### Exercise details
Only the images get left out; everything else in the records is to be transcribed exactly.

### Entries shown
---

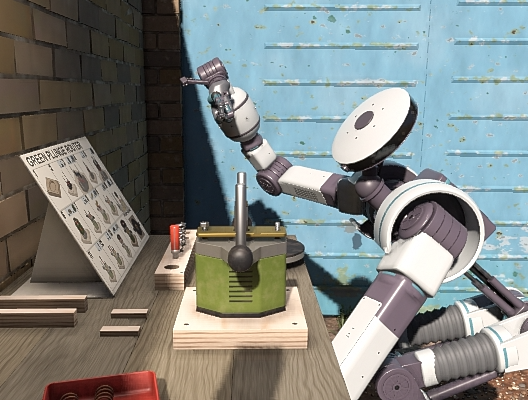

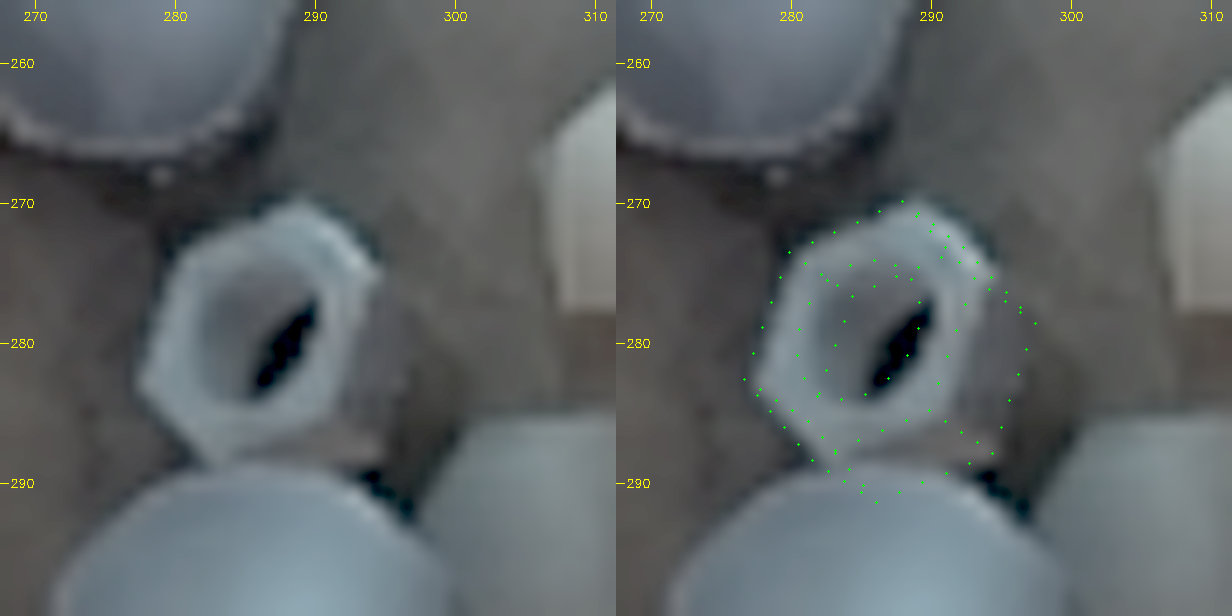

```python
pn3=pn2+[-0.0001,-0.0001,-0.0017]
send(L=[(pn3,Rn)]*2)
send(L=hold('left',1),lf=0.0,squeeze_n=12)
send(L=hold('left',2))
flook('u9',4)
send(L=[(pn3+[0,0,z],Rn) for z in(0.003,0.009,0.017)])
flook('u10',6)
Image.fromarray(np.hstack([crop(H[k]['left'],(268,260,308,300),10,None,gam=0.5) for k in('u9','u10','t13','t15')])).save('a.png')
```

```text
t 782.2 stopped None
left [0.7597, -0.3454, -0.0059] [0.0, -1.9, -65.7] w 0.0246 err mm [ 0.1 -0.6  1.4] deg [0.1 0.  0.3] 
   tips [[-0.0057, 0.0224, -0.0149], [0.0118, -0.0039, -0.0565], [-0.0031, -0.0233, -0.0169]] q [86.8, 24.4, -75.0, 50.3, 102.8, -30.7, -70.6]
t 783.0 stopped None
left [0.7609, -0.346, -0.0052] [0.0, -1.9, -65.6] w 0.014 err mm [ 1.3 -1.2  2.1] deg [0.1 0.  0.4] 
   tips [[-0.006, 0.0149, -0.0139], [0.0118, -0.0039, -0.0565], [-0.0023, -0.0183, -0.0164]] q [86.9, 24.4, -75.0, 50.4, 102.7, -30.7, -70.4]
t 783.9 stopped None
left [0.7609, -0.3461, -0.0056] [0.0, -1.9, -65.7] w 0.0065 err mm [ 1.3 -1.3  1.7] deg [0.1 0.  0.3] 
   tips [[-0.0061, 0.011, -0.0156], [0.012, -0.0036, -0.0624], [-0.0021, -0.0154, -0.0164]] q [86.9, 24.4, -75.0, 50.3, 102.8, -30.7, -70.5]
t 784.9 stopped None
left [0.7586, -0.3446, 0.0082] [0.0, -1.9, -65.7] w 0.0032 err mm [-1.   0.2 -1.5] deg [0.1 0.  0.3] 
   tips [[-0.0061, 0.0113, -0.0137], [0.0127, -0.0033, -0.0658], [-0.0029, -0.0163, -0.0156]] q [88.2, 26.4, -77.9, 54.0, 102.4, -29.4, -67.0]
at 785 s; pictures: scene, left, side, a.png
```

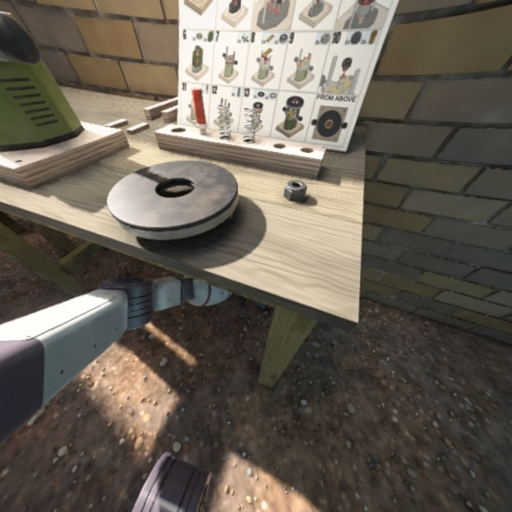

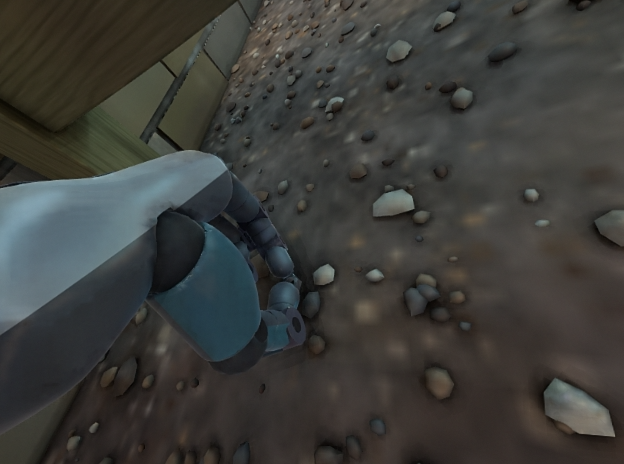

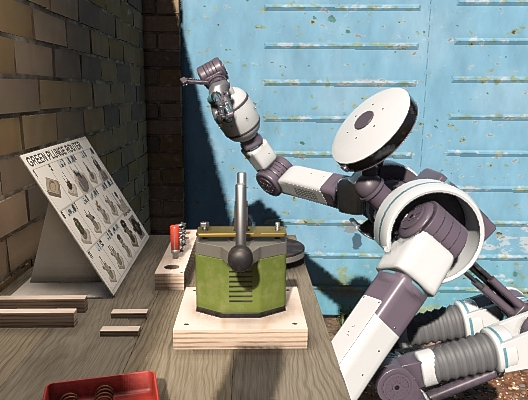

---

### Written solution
```python
pn3=pn2+[-0.0001,-0.0001,-0.0017]
send(L=[(pn3,Rn)]*2)
send(L=hold('left',1),lf=0.0,squeeze_n=12)
send(L=hold('left',2))
flook('u9',4)
send(L=[(pn3+[0,0,z],Rn) for z in(0.003,0.009,0.017)])
flook('u10',6)
Image.fromarray(np.hstack([crop(H[k]['left'],(268,260,308,300),10,None,gam=0.5) for k in('u9','u10','t13','t15')])).save('a.png')
```

```text
t 782.2 stopped None
left [0.7597, -0.3454, -0.0059] [0.0, -1.9, -65.7] w 0.0246 err mm [ 0.1 -0.6  1.4] deg [0.1 0.  0.3] 
   tips [[-0.0057, 0.0224, -0.0149], [0.0118, -0.0039, -0.0565], [-0.0031, -0.0233, -0.0169]] q [86.8, 24.4, -75.0, 50.3, 102.8, -30.7, -70.6]
t 783.0 stopped None
left [0.7609, -0.346, -0.0052] [0.0, -1.9, -65.6] w 0.014 err mm [ 1.3 -1.2  2.1] deg [0.1 0.  0.4] 
   tips [[-0.006, 0.0149, -0.0139], [0.0118, -0.0039, -0.0565], [-0.0023, -0.0183, -0.0164]] q [86.9, 24.4, -75.0, 50.4, 102.7, -30.7, -70.4]
t 783.9 stopped None
left [0.7609, -0.3461, -0.0056] [0.0, -1.9, -65.7] w 0.0065 err mm [ 1.3 -1.3  1.7] deg [0.1 0.  0.3] 
   tips [[-0.0061, 0.011, -0.0156], [0.012, -0.0036, -0.0624], [-0.0021, -0.0154, -0.0164]] q [86.9, 24.4, -75.0, 50.3, 102.8, -30.7, -70.5]
t 784.9 stopped None
left [0.7586, -0.3446, 0.0082] [0.0, -1.9, -65.7] w 0.0032 err mm [-1.   0.2 -1.5] deg [0.1 0.  0.3] 
   tips [[-0.0061, 0.0113, -0.0137], [0.0127, -0.0033, -0.0658], [-0.0029, -0.0163, -0.0156]] q [88.2, 26.4, -77.9, 54.0, 102.4, -29.4, -67.0]
at 785 s; pictures: scene, left, side, a.png
```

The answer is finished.